We show strong (and surprisingly simple) lower bounds for weakly learning intersections of halfspaces in the improper setting. Strikingly little is known about this problem. For instance, it is not even known if there is a polynomial-time algorithm for learning the intersection of only two halfspaces. On the other hand, lower bounds based on well-established assumptions (such as approximating worst-case lattice problems or variants of Feige's 3SAT hypothesis) are only known (or are implied by existing results) for the intersection of super-logarithmically many halfspaces [KS09,KS06,DSS16]. With intersections of fewer halfspaces being only ruled out under less standard assumptions [DV21] (such as the existence of local pseudo-random generators with large stretch).
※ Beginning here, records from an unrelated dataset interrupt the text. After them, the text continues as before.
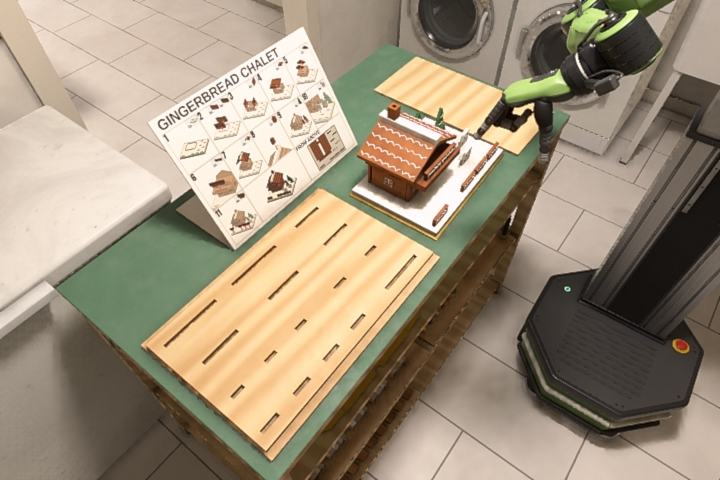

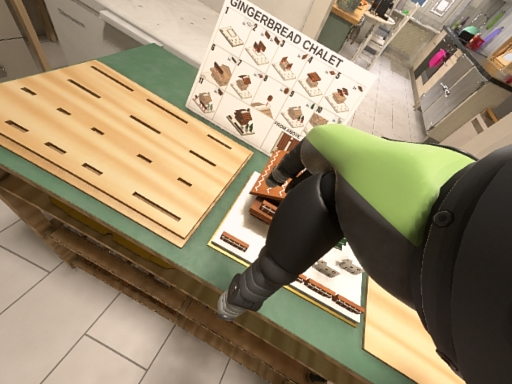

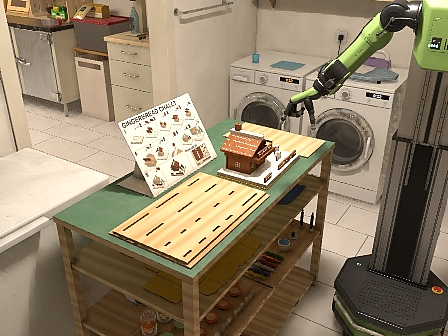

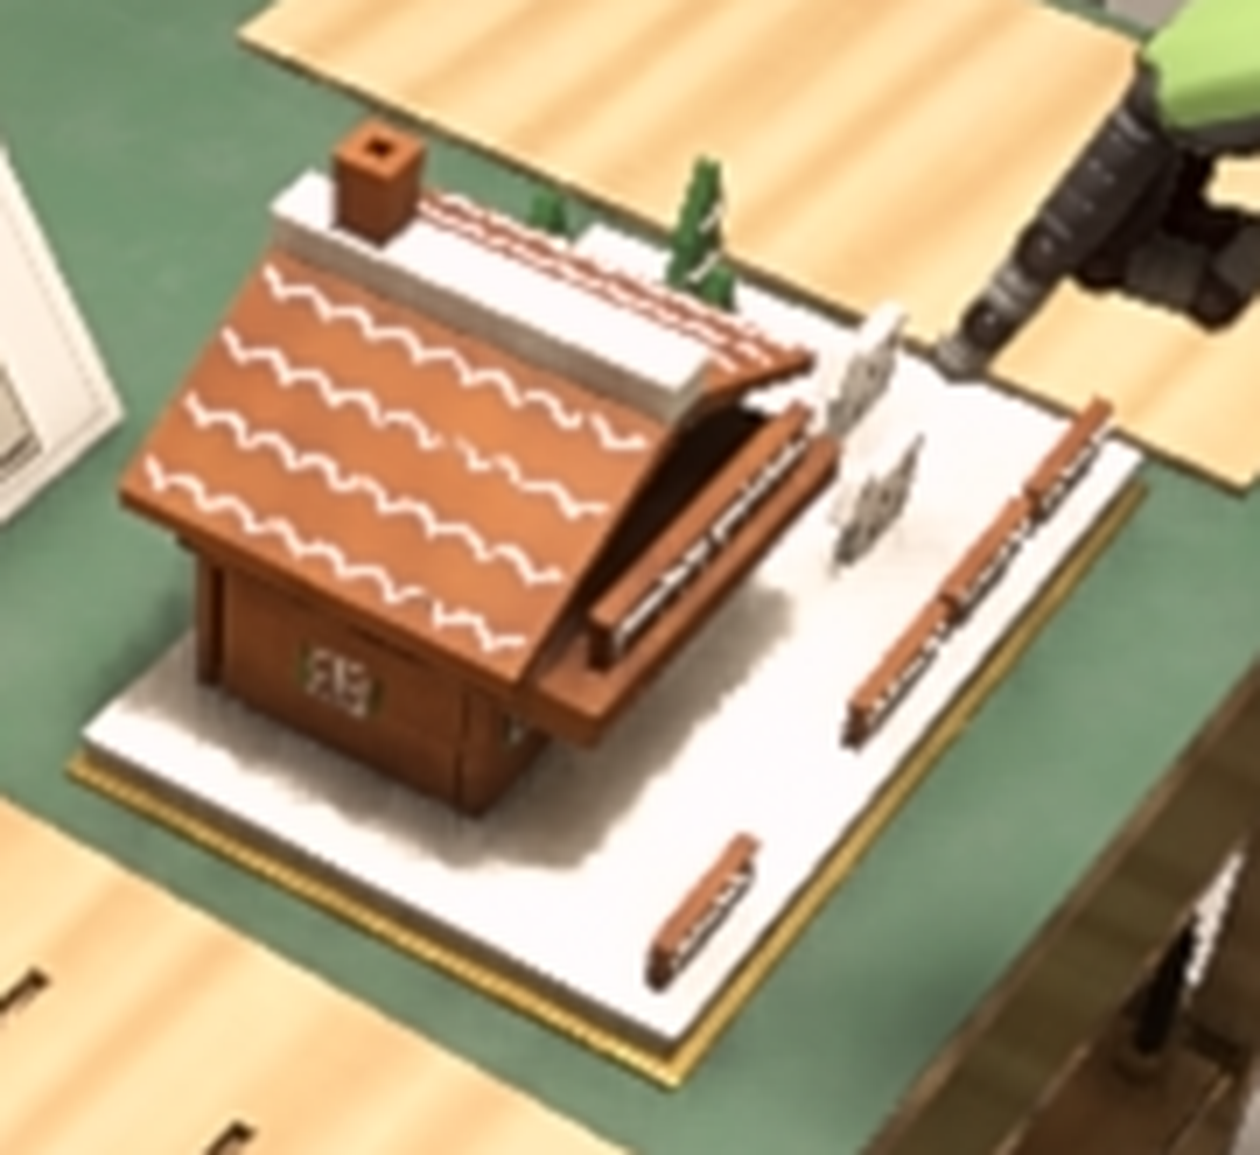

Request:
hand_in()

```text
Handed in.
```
We significantly narrow this gap by showing that even learning $ω(\log \log N)$ halfspaces in dimension $N$ takes super-polynomial time under standard assumptions on worst-case lattice problems (namely that SVP and SIVP are hard to approximate within polynomial factors). Further, we give unconditional hardness results in the statistical query framework. Specifically, we show that for any $k$ (even constant), learning $k$ halfspaces in dimension $N$ requires accuracy $N^{-Ω(k)}$, or exponentially many queries -- in particular ruling out SQ algorithms with polynomial accuracy for $ω(1)$ halfspaces. To the best of our knowledge this is the first unconditional hardness result for learning a super-constant number of halfspaces. Our lower bounds are obtained in a unified way via a novel connection we make between intersections of halfspaces and the so-called parallel pancakes distribution [DKS17,BLPR19,BRST21] that has been at the heart of many lower bound constructions in (robust) high-dimensional statistics in the past few years.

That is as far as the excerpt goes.